Health

Alfredo Corell, immunologist: “I would unreservedly recommend eating one yogurt a day—with these exceptions”

The expert defended the daily use of probiotics on Tiene Sentido Podcast, where he also spoke about how inexpensive it is to support the immune system.

The expert defended the daily use of probiotics on Tiene Sentido Podcast, where he also spoke about how inexpensive it is to support the immune system.

The body is a temple whose pillars must be shaped through daily habits, so that small cracks do not eventually bring the whole structure down into a heap of broken, dusty stone. People can debate how hard that is, since it depends on individual discipline, but not how affordable it is: taking care of your immune defenses is, quite simply, free.

To discuss this process and how to build it into everyday life, immunologist Alfredo Corell appeared on Tiene Sentido Podcast, hosted by journalist Eli Romero. Over the course of an hour and a half, he left very little room for doubt.

The reason, he explained, is that 95% of infections can be prevented through simple habits. In other words, the immune system is strengthened through good nutrition and regular exercise. That was the central theme of the conversation when Romero asked whether eating one yogurt a day helps balance the immune system.

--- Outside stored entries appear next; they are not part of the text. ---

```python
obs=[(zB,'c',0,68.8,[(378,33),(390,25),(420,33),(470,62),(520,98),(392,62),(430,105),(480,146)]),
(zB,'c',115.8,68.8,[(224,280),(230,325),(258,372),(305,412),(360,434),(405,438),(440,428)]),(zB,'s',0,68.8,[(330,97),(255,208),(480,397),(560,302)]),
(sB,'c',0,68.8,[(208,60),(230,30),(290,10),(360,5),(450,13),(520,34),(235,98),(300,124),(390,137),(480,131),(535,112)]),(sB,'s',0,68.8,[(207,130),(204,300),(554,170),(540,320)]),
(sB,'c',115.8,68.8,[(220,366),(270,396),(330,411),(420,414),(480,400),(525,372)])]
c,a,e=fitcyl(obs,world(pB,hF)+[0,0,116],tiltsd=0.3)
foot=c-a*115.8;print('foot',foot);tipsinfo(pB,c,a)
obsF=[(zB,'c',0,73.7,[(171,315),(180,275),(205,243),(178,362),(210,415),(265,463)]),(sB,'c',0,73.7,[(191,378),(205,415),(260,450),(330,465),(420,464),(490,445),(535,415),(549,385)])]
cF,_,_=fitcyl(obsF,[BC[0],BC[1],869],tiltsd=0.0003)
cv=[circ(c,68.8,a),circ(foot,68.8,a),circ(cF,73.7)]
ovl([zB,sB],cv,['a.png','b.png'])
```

“Would you recommend that everyone eat one yogurt a day?” she asked. His response was immediate and emphatic: “Yes, I would unreservedly recommend eating one yogurt a day, and then we can talk about a few exceptions.”

He quickly clarified what he meant. “A yogurt, a kefir, or a fermented milk drink. What I’m really saying is: one probiotic a day,” he explained.

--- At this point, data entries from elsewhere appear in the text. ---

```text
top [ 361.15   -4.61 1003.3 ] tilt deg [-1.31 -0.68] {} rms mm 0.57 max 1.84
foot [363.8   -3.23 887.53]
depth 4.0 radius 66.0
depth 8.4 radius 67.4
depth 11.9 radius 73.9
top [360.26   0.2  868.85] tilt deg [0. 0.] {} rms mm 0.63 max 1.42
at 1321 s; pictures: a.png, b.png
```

As for the exceptions, he pointed to vegans and people with lactose intolerance. “On the one hand, the same bacteria found in yogurt can also be found in plant-based drinks made from oats, soy, or coconut,” he said.

He also mentioned other alternatives, though he noted that the body of research supporting them, while likely to grow significantly in the coming years, is still more limited: “Sauerkraut, which is a very traditional German fermented vegetable, or Korean kimchi. These are fermented vegetables, and they also contain probiotics.”

However it is consumed, his conclusion was clear: “So yes, I’d go so far as to say that, one way or another, people should be consuming probiotics every day.”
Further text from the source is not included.